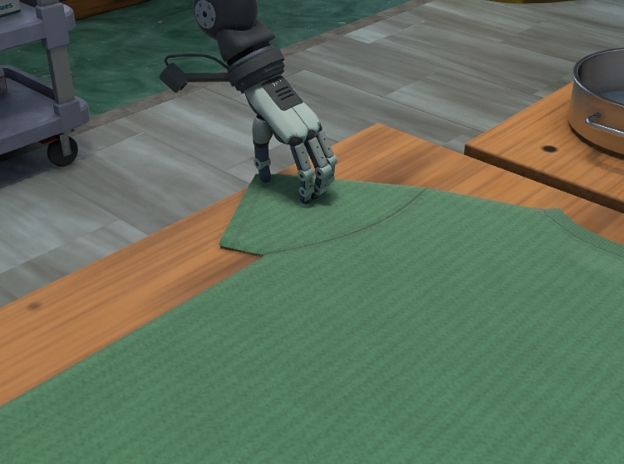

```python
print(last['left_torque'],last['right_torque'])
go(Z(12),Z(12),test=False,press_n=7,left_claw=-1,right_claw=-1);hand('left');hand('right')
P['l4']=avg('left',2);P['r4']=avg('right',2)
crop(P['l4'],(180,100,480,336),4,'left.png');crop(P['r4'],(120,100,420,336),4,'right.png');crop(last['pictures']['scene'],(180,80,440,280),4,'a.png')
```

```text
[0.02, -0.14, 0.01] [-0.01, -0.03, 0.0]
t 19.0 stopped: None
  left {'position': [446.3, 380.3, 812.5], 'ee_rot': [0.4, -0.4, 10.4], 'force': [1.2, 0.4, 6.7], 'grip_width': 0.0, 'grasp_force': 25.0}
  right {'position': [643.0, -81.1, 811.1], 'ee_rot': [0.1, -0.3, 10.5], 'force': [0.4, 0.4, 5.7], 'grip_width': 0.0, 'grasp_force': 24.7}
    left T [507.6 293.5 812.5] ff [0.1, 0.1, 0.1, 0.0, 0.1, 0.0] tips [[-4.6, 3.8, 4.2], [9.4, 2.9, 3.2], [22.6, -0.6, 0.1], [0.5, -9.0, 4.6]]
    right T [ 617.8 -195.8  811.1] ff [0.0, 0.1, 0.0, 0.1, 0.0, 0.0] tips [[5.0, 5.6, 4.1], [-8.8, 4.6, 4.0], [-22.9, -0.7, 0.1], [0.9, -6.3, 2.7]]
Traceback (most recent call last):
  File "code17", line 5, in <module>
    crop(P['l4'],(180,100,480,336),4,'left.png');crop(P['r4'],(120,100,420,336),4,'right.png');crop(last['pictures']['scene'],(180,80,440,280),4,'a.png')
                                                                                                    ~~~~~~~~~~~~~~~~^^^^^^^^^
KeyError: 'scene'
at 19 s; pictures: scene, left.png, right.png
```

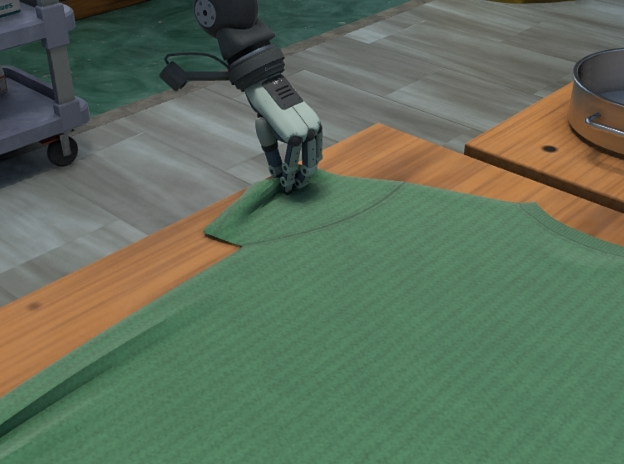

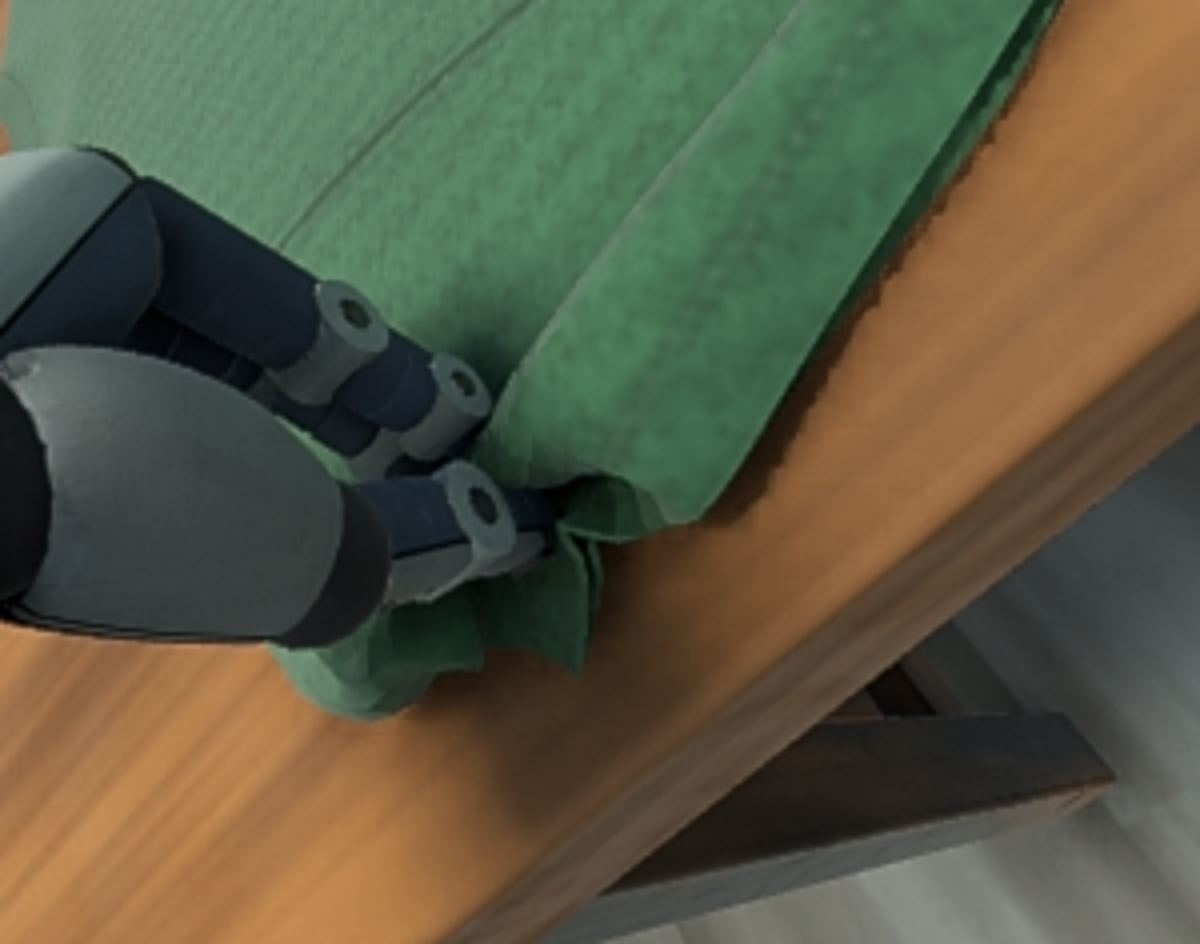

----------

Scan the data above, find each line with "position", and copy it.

  left {'position': [446.3, 380.3, 812.5], 'ee_rot': [0.4, -0.4, 10.4], 'force': [1.2, 0.4, 6.7], 'grip_width': 0.0, 'grasp_force': 25.0}
  right {'position': [643.0, -81.1, 811.1], 'ee_rot': [0.1, -0.3, 10.5], 'force': [0.4, 0.4, 5.7], 'grip_width': 0.0, 'grasp_force': 24.7}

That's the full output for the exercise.